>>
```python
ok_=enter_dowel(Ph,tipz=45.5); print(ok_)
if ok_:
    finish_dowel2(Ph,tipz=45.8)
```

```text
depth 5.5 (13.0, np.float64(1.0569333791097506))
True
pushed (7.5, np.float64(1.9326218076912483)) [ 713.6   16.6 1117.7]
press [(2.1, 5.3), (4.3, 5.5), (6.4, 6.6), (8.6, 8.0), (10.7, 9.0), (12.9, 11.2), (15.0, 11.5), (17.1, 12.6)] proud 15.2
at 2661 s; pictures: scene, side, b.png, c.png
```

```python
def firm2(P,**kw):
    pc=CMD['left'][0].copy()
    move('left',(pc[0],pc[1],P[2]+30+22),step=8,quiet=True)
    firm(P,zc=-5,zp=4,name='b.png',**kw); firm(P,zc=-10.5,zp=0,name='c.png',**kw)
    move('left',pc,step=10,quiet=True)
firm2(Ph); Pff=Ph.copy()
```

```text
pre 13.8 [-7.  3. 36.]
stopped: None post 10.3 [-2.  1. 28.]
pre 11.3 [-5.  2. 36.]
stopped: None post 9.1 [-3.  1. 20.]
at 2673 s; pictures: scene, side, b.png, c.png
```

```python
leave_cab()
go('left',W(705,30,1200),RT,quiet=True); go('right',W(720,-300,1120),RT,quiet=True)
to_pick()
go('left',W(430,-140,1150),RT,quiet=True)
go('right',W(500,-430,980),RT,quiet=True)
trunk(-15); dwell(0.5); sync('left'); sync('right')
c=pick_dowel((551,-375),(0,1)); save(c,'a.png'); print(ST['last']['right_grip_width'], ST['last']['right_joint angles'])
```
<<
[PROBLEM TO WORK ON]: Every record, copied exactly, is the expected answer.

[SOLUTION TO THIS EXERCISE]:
```python
ok_=enter_dowel(Ph,tipz=45.5); print(ok_)
if ok_:
    finish_dowel2(Ph,tipz=45.8)
```

```text
depth 5.5 (13.0, np.float64(1.0569333791097506))
True
pushed (7.5, np.float64(1.9326218076912483)) [ 713.6   16.6 1117.7]
press [(2.1, 5.3), (4.3, 5.5), (6.4, 6.6), (8.6, 8.0), (10.7, 9.0), (12.9, 11.2), (15.0, 11.5), (17.1, 12.6)] proud 15.2
at 2661 s; pictures: scene, side, b.png, c.png
```

```python
def firm2(P,**kw):
    pc=CMD['left'][0].copy()
    move('left',(pc[0],pc[1],P[2]+30+22),step=8,quiet=True)
    firm(P,zc=-5,zp=4,name='b.png',**kw); firm(P,zc=-10.5,zp=0,name='c.png',**kw)
    move('left',pc,step=10,quiet=True)
firm2(Ph); Pff=Ph.copy()
```

```text
pre 13.8 [-7.  3. 36.]
stopped: None post 10.3 [-2.  1. 28.]
pre 11.3 [-5.  2. 36.]
stopped: None post 9.1 [-3.  1. 20.]
at 2673 s; pictures: scene, side, b.png, c.png
```

```python
leave_cab()
go('left',W(705,30,1200),RT,quiet=True); go('right',W(720,-300,1120),RT,quiet=True)
to_pick()
go('left',W(430,-140,1150),RT,quiet=True)
go('right',W(500,-430,980),RT,quiet=True)
trunk(-15); dwell(0.5); sync('left'); sync('right')
c=pick_dowel((551,-375),(0,1)); save(c,'a.png'); print(ST['last']['right_grip_width'], ST['last']['right_joint angles'])
```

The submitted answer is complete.